The video lecturers themselves were often very repetitive - recapping where we had got to, explaining what we were about to do, doing it, doing it again, explaining it again, re-explaining what we just did and probably saying it all again before it is recapped in at the start of the next lecture. Even so, overall it seemed to work. Ideas sunk in, got stuck in the brain and developed into general approaches and techniques. Overall, this was good as long as you had the time to devote to the videos, plus of course an adequate broadband connection.

The labs were also good. This being electronics you might think that you needed a soldering iron etc but no, everything was simulated. The simulator software running in the browser worked fairly well and allowed the student to see the theory in practice.

True, there were no fingers burned and no components exploded, but it was good enough to encourage at least some of the students to talk about building real circuits on the forum.




Homework assignments were in the main quite tough. In most cases the questions couldn't be answered by simply applying some formula that had been introduced in the class. Nor was it a case of identifying the situation, looking up the appropriate part of the lecture series, regurgitating the theory and plugging in the numbers.

The questions really tested if you understood what was going on by throwing the student a curve ball. The actual software itself could do with some tweaks. It was generally OK with questions that needed numeric answers, but some questions required long equations to be typed in and you needed to know how to format the equations to get the right answer. Sometimes this could be frustrating.

The homework was self-marking. Once you entered your answer to a question and pressed the mark button either a green tick or a red cross appeared, providing instant feedback. Now here is the trick - you could submit as many attempts as you liked to keep trying for a green tick.

At this point you are probably thinking that this makes things easy, but no. You can't just guess. You have to work it out. Electronics is a subject where guessing isn't generally an option and so the absence of a green tick can  indicate a wide variety of things: you have the wrong theory; you are applying the wrong formula; you have the arithmetic wrong; or even you have the sign (+ or -) wrong.
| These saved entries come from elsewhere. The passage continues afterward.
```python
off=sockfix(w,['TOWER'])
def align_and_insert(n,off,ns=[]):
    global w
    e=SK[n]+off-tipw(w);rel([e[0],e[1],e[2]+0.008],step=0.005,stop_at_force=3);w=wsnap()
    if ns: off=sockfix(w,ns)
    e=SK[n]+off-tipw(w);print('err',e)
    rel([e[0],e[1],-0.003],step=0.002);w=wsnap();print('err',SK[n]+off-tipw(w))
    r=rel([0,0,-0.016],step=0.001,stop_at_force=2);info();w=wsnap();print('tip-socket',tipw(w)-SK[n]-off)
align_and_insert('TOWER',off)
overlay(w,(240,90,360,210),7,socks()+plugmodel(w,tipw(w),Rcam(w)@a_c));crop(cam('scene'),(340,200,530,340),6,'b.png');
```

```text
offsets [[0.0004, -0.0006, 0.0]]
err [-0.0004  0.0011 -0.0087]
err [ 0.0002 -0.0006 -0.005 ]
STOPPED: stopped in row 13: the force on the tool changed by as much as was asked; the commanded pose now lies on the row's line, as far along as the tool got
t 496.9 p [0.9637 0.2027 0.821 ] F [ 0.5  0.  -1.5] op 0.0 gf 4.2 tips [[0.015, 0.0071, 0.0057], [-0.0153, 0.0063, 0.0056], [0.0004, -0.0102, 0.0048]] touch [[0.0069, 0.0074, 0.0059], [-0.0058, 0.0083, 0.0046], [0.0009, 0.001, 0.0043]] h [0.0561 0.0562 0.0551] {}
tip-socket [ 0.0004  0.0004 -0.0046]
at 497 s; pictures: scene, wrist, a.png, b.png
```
The instant feedback proved to be addictive as students worked ridiculously hard to turn a red cross into a green tick and on they way learned huge amounts of stuff. They learned not only the theory behind the techniques, but  clever and wiley ways of applying it.

Having discovered how challenging the homework was I was somewhat apprehensive at the prospect of the mid-term. Would it be at the same level?

The exam was available over a period or about four days but once you made a start on it you had to complete it within 24 hours, though the expectation was that it would take "a couple" of hours to finish and there was to be absolutely no collaboration, whereas for homework students were allowed to seek and provided a certain amount of "general help". Some students were barred for having infringed the honor code, proving that cheating was not tolerated.

The mid-term exam used the same instant feedback approach - only now with a three tries and you are out rule. You could have three attempts to enter the answers to a multi-part question and again you might think that this made the whole thing easy - but no.

The questions were tough and you had to work hard for an answer. If you got one or more red crosses on the first attempt you worked even harder checking before you tried the second and as you can imagine the third attempt wasn't entered lightly.

It was like the best computer game you could play with highs and lows to match. And yes it didn't take much longer than a couple of hours to tackle all five problems.